On April 26, the Biden administration proposed rules to address a longstanding problem: “Dreamers” — that is, young people who were brought to the United States as children and are now protected against deportation by the Deferred Action for Childhood Arrivals (DACA) — lack access to affordable health insurance unless furnished by their employers. The rule would recognize DACA recipients as legally present in the U.S. and, in doing so, would allow Dreamers, like other legal U.S. residents, access to marketplace coverage and, in some cases, Medicaid and CHIP. The comment period ends June 23.
Under this proposal, the administration uses the regulatory powers granted to the Secretary of the Department of Health and Human Services (HHS) under the Affordable Care Act (ACA) to broaden the definition of who is a legal U.S. resident to include DACA recipients. If finalized, the rule would immediately extend access to marketplace coverage, along with premium assistance and cost-sharing subsidies, to Dreamers. The proposal also would apply the expanded definition of legal residency to Basic Health Programs (BHP), currently offered in New York and Minnesota to low-income residents who otherwise would enroll in marketplace plans. (Oregon proposes to become the third state to offer a BHP.)
The finalized rule is set to go into effect in November 2023, in time for Dreamers to take advantage of the marketplace open-enrollment period for 2024, as well as the special-enrollment period that applies to all people who become newly eligible for marketplace plans.
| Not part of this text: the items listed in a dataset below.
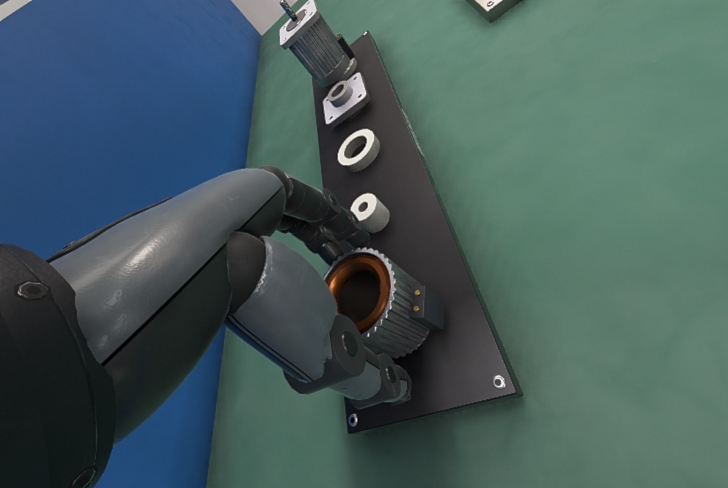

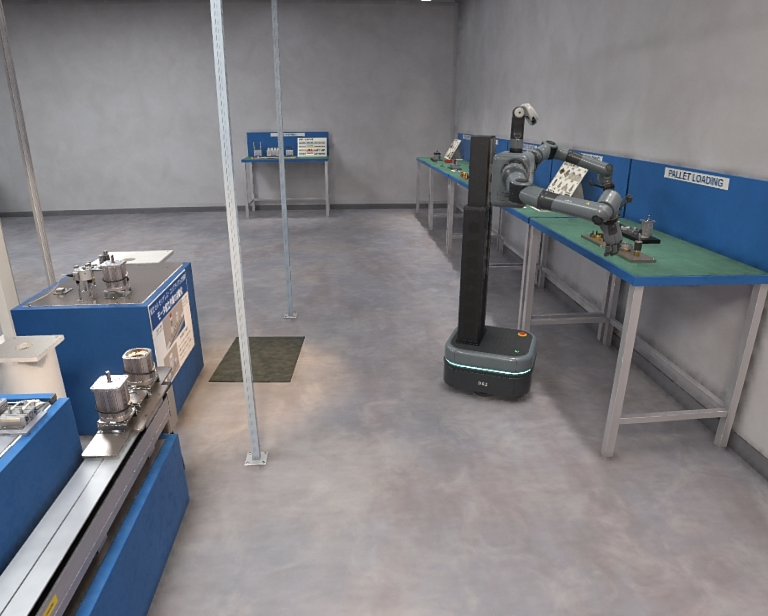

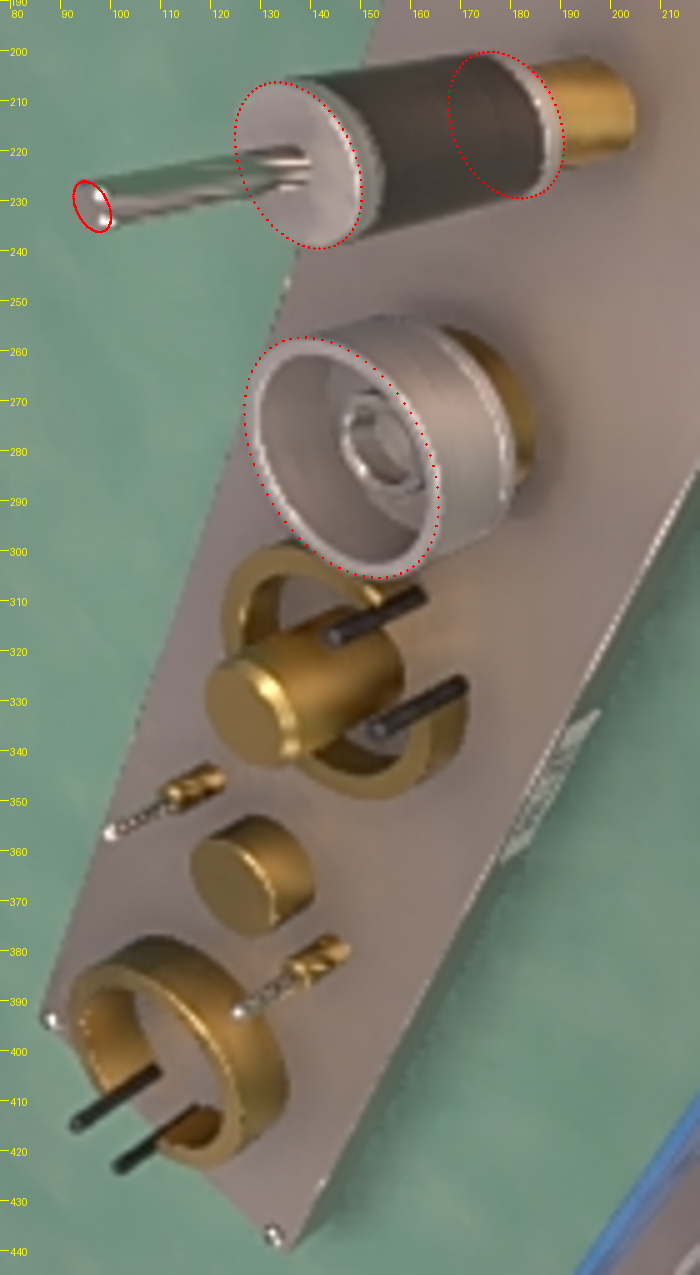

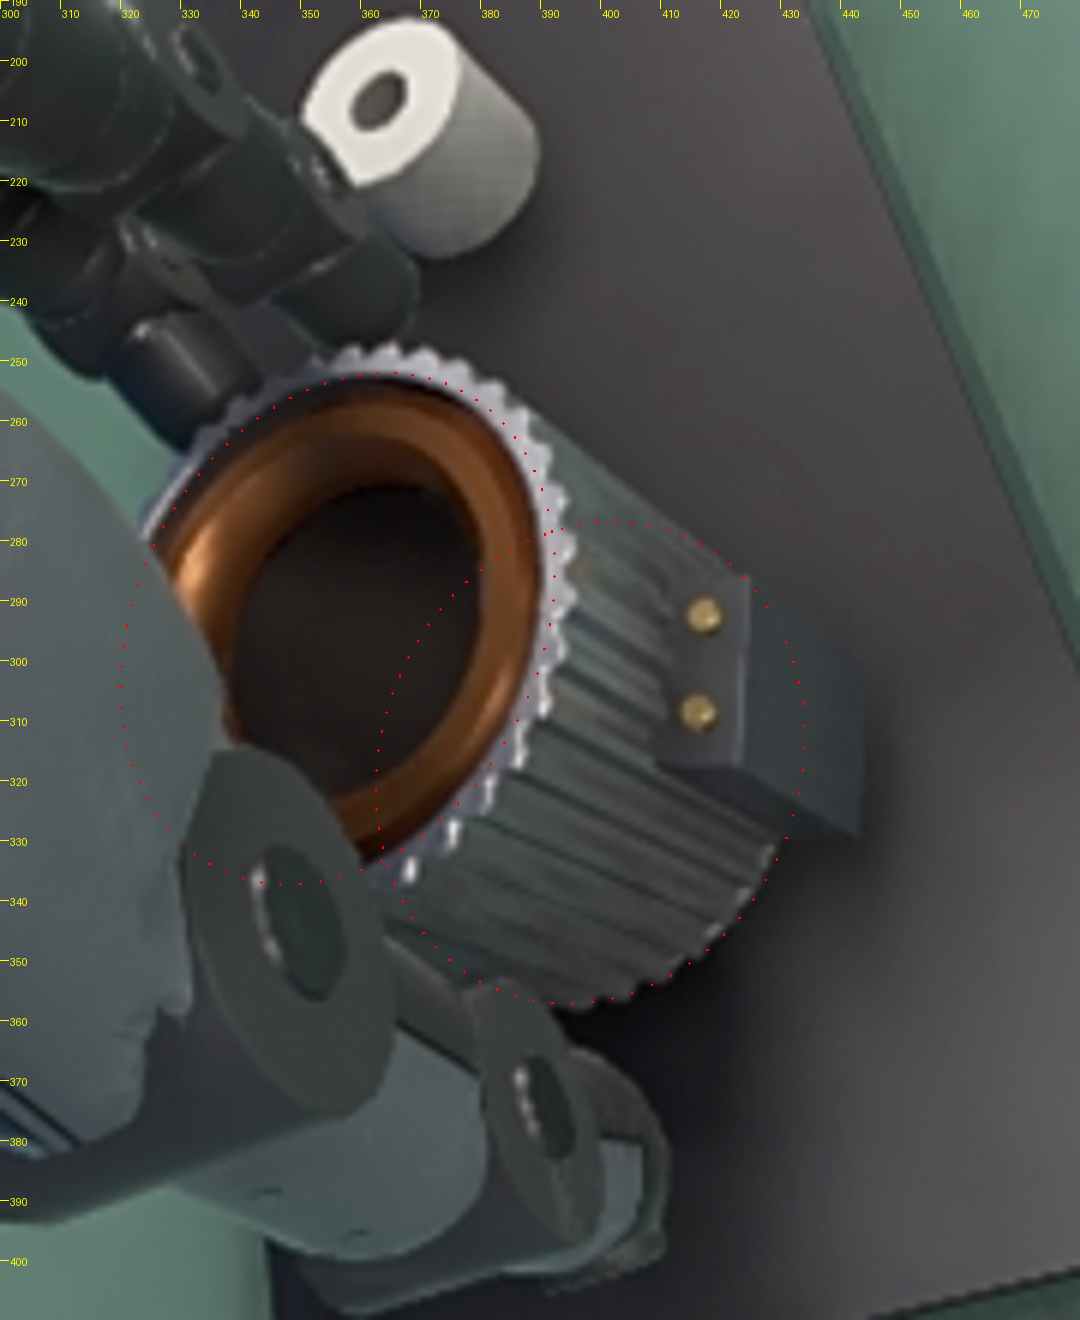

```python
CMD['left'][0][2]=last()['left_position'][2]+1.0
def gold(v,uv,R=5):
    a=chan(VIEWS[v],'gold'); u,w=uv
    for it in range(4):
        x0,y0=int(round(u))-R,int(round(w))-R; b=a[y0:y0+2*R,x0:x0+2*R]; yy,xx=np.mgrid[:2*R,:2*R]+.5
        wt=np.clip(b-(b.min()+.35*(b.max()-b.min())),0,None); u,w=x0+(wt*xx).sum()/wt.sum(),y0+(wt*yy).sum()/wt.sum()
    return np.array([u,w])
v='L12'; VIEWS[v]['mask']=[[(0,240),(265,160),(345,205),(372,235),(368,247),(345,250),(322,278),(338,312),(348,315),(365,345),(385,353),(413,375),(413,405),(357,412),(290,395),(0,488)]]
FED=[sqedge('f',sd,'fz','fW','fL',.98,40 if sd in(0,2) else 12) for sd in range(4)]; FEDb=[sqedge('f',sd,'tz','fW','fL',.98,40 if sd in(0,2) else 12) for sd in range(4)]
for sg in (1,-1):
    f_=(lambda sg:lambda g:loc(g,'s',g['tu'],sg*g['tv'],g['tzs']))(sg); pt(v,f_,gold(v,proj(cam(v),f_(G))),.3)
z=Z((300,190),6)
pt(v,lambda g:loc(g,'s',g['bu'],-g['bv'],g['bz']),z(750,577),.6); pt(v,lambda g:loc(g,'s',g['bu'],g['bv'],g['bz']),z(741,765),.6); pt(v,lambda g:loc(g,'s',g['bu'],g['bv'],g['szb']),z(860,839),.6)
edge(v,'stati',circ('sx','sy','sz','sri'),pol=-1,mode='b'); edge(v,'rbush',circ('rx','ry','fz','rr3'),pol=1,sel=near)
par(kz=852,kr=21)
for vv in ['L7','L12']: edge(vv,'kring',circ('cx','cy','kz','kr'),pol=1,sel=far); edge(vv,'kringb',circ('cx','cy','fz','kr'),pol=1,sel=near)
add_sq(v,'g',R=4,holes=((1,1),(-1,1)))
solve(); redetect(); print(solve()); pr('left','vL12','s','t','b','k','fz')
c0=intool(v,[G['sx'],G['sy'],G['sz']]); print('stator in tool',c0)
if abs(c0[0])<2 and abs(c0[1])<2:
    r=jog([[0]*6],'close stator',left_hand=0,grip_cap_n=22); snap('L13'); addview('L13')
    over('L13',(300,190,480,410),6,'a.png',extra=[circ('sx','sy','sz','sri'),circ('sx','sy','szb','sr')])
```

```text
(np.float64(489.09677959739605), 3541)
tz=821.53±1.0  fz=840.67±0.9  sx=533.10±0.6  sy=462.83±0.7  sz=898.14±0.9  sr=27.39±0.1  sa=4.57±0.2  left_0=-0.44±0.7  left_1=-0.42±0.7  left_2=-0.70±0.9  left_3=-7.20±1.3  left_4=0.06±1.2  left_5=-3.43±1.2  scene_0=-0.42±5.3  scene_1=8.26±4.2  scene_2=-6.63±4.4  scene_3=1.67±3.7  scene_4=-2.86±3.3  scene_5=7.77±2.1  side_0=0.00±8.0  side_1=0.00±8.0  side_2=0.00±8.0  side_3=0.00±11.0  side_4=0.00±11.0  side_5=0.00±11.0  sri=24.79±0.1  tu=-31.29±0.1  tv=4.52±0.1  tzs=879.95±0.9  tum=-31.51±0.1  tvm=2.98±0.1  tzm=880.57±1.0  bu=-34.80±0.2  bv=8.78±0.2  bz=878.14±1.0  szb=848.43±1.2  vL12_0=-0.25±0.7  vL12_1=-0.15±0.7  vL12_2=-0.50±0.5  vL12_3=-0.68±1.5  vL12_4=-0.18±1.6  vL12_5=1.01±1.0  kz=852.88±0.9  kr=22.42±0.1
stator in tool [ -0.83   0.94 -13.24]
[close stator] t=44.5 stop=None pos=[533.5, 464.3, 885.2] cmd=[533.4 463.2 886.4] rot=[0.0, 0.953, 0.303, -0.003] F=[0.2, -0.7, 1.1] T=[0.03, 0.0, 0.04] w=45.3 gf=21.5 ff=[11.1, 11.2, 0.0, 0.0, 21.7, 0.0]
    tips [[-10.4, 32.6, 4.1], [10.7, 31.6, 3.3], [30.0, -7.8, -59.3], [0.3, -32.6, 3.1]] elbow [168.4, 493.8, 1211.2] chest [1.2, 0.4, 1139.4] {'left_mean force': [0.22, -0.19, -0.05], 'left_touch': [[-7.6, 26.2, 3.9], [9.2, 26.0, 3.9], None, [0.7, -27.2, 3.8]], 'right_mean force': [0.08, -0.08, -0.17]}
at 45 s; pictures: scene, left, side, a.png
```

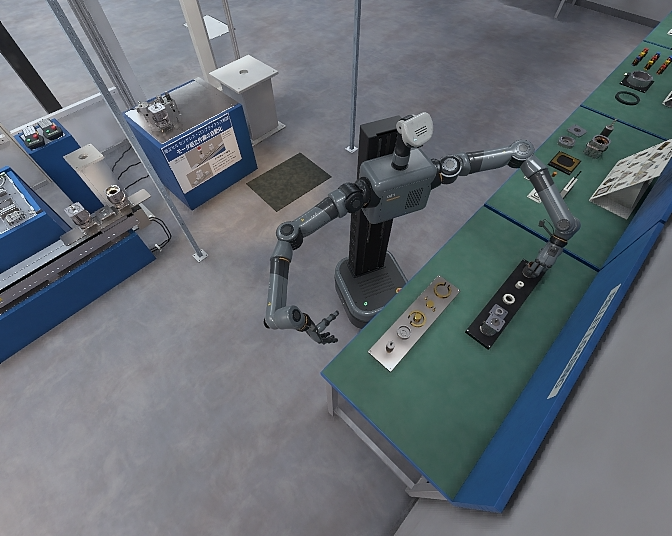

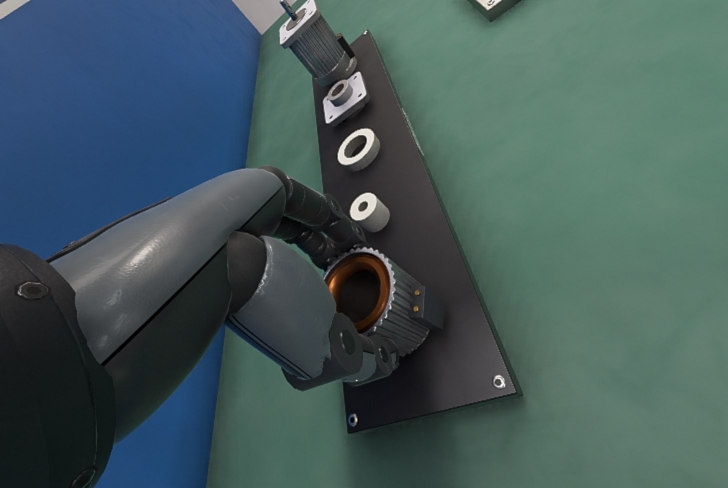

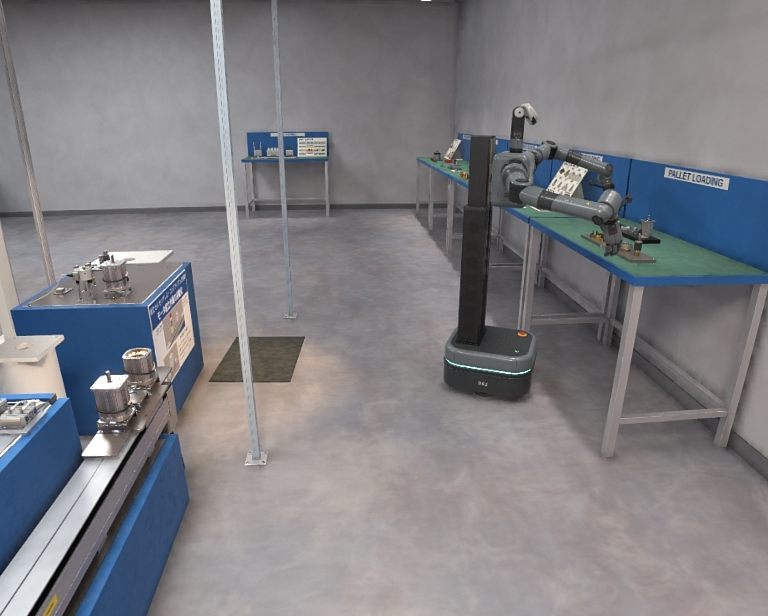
Additional outreach and support services would be available to help Dreamers navigate enrollment — likely their first experience doing so.
The proposal also would apply the broader definition of legal U.S. residency to Medicaid and the Children’s Health Insurance Program (CHIP). Normally, Medicaid and CHIP applicants with newly acquired U.S. legal status must wait five years to access these programs. But in states that have taken advantage of a flexibility rule that was part of the CHIP Reauthorization Act of 2009 (CHIPRA), coverage can begin immediately for pregnant people and children. Medicaid’s five-year waiting period would apply to Dreamers (those pregnant or children) in states that have not opted for CHIPRA and to those applying under other Medicaid eligibility categories (e.g., ACA expansion adults). Marketplace benefits would be available to recently legalized Dreamer populations without a wait, if they cannot qualify for Medicaid as a result of the waiting period.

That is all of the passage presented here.